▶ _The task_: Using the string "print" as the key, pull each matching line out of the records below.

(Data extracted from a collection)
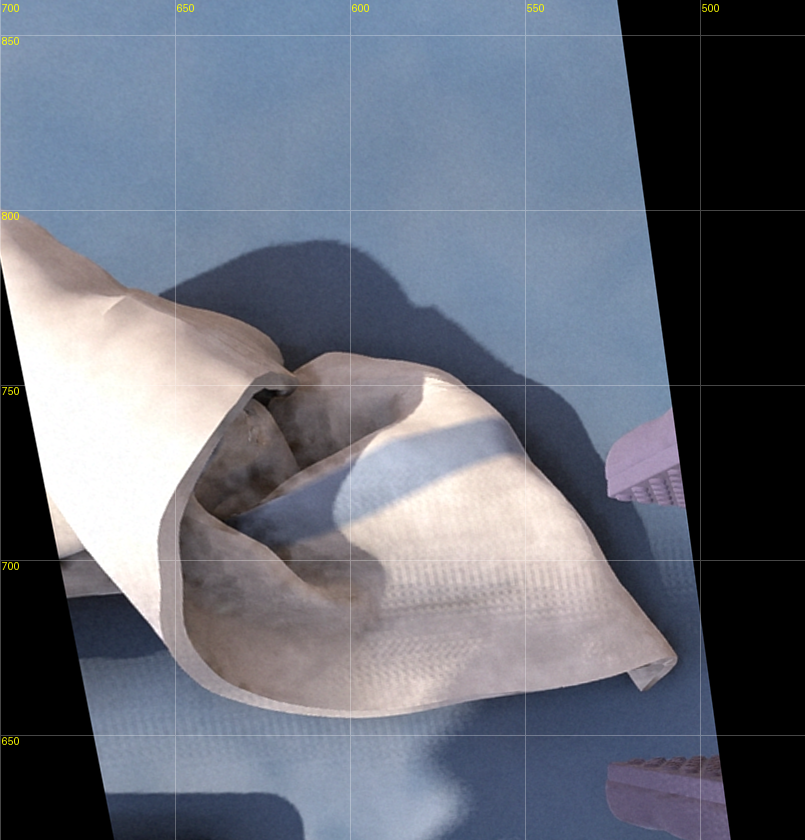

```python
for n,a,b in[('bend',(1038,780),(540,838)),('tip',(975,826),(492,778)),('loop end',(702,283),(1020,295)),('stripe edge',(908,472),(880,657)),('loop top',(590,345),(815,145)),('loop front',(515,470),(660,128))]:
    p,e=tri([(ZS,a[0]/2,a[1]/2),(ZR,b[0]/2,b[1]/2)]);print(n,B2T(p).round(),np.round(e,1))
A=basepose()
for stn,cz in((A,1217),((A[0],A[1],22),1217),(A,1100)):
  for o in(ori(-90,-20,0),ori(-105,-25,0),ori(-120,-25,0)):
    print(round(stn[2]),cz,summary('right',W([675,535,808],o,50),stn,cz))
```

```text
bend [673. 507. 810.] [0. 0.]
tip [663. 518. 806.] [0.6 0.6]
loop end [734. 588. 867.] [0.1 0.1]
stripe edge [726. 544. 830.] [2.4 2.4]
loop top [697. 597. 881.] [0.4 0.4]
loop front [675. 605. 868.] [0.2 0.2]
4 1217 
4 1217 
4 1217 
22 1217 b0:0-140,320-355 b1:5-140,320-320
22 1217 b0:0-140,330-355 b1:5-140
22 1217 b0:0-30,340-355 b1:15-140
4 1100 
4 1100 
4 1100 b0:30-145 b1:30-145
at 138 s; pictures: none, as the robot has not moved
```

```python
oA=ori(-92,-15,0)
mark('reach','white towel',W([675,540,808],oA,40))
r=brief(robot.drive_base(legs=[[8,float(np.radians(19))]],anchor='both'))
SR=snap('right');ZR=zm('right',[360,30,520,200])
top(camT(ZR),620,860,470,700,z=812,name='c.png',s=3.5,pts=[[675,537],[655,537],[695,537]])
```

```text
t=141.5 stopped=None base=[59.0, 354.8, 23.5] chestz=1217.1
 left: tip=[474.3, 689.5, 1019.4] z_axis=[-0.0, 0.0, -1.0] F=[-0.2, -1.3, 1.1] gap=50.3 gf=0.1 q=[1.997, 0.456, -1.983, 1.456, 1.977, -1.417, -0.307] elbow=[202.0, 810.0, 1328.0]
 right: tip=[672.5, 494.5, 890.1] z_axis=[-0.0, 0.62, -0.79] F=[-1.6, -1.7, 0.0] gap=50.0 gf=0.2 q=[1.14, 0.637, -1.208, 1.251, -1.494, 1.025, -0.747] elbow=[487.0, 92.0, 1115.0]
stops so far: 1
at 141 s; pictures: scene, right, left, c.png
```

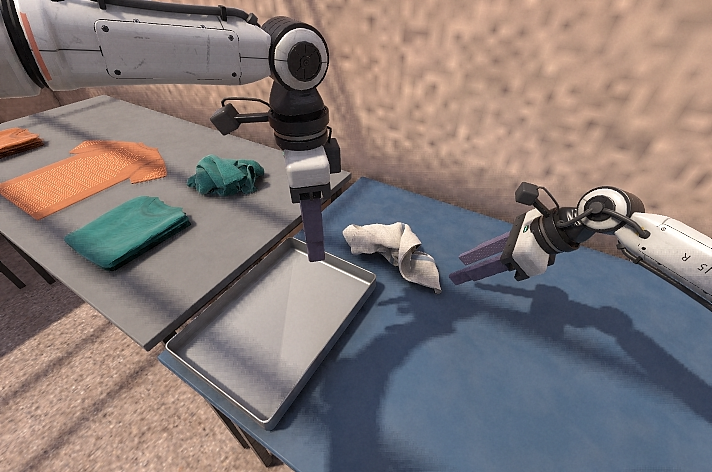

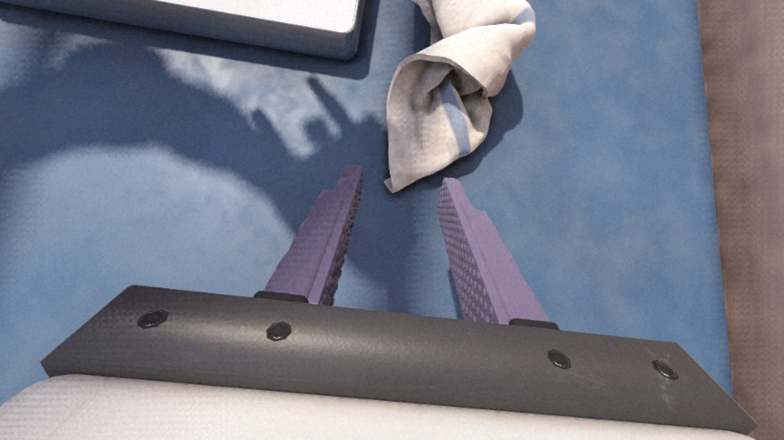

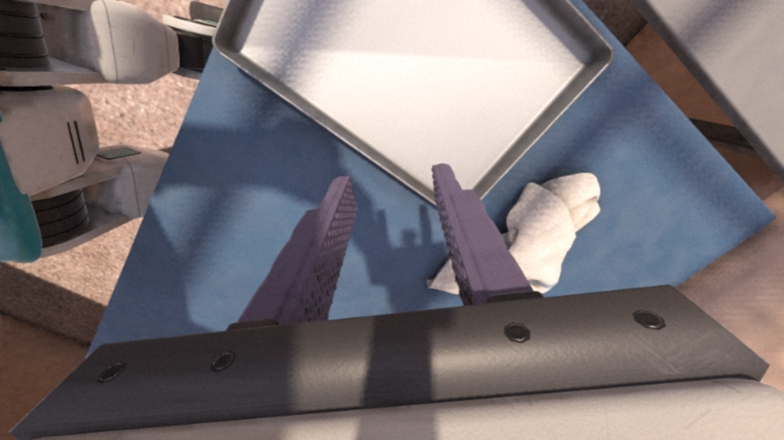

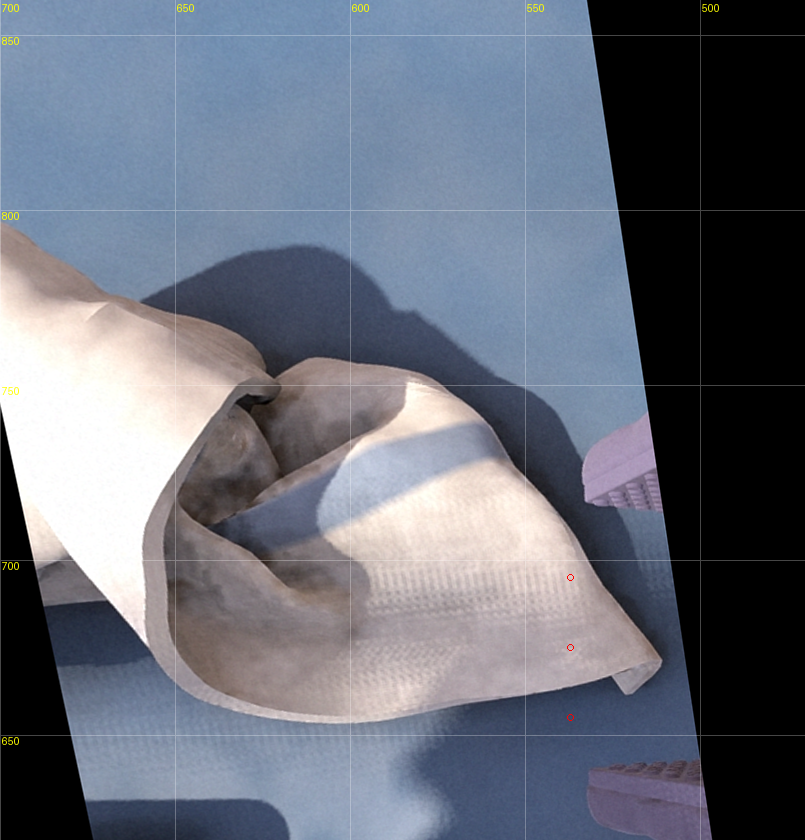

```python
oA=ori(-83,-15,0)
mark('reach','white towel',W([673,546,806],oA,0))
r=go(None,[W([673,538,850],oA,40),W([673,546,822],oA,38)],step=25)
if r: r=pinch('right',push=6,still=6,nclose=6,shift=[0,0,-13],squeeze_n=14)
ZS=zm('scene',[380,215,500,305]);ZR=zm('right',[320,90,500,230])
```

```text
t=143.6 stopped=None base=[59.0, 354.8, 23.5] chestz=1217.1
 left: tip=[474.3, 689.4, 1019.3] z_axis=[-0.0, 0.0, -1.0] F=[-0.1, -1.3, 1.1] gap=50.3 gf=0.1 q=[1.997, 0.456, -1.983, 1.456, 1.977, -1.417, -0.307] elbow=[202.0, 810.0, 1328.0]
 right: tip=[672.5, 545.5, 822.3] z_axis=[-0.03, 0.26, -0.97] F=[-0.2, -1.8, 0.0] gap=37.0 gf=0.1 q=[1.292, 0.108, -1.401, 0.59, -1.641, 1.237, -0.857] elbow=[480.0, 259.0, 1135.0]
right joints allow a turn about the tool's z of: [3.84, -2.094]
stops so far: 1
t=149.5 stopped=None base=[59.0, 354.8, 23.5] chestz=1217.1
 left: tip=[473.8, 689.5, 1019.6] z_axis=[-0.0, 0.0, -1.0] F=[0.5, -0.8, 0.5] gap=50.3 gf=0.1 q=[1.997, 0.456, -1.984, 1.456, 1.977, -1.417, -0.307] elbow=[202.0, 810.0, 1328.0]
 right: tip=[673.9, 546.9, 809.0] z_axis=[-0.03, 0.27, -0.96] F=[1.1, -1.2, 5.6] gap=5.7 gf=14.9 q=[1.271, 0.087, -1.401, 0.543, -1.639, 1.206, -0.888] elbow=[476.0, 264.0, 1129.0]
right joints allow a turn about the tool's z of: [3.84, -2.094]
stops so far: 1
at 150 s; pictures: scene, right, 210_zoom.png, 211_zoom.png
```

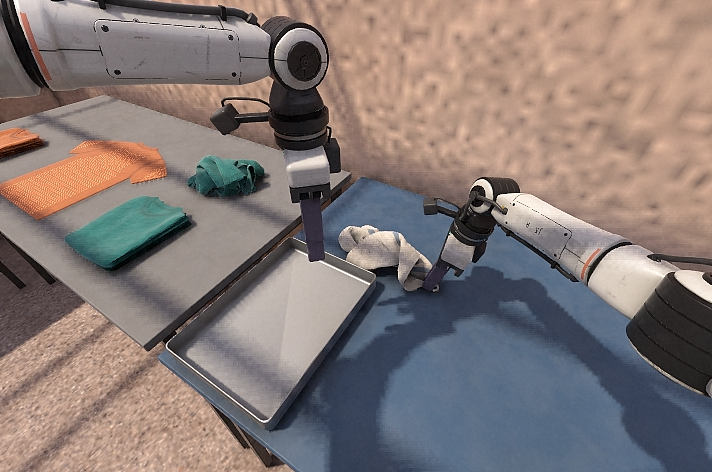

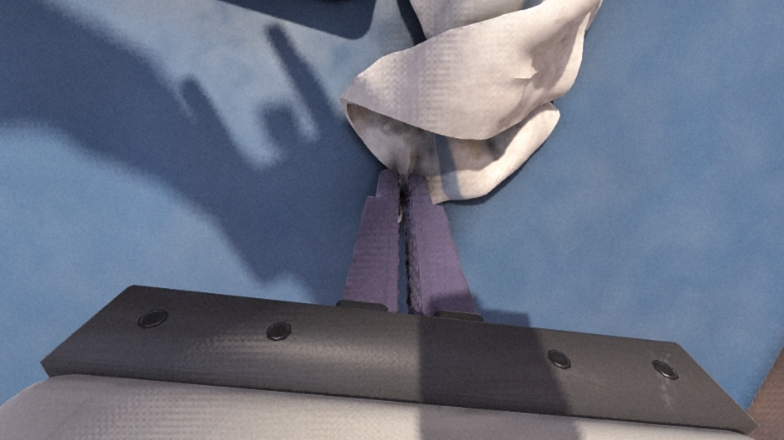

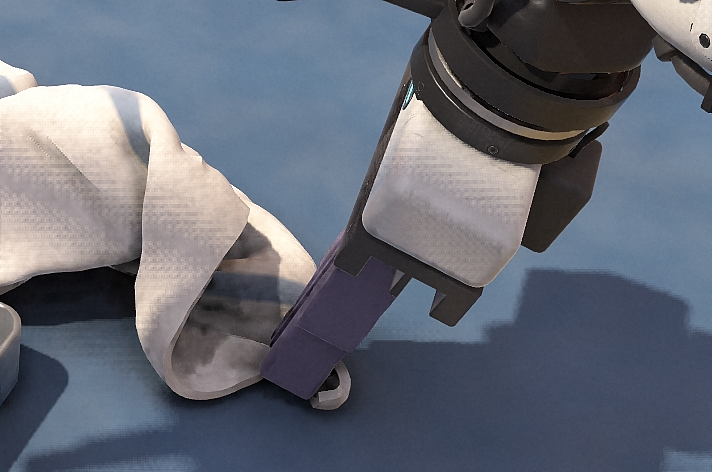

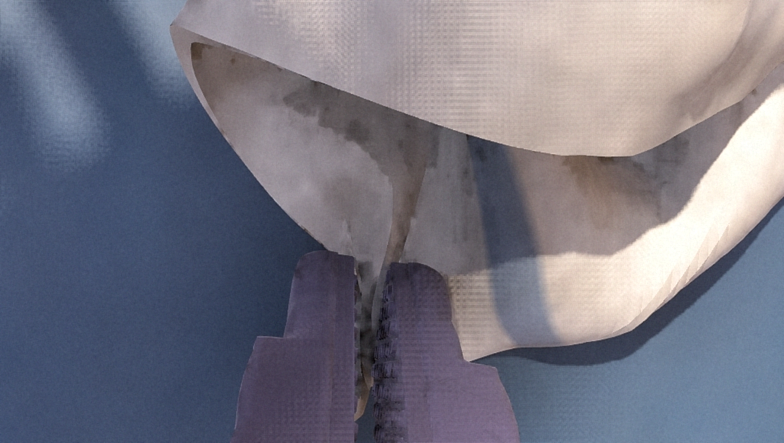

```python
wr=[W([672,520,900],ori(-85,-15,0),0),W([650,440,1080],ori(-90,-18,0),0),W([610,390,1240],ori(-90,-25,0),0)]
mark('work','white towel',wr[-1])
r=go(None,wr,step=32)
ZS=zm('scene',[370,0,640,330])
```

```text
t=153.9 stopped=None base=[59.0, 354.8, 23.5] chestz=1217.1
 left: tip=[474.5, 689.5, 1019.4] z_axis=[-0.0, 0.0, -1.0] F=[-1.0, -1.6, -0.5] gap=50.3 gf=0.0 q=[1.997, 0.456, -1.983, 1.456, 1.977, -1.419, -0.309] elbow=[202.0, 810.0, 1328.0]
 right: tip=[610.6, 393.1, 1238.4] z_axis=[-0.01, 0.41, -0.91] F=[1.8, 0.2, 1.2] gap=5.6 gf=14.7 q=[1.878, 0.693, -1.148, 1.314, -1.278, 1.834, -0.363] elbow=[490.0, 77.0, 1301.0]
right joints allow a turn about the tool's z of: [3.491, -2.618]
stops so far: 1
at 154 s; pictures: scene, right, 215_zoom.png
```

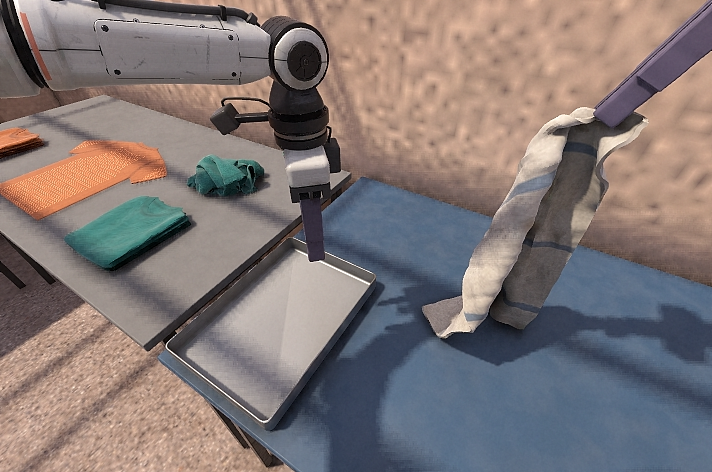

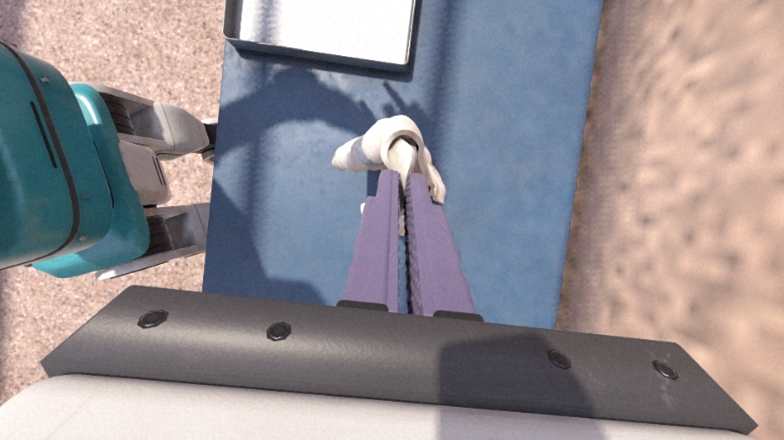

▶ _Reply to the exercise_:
    p,e=tri([(ZS,a[0]/2,a[1]/2),(ZR,b[0]/2,b[1]/2)]);print(n,B2T(p).round(),np.round(e,1))
    print(round(stn[2]),cz,summary('right',W([675,535,808],o,50),stn,cz))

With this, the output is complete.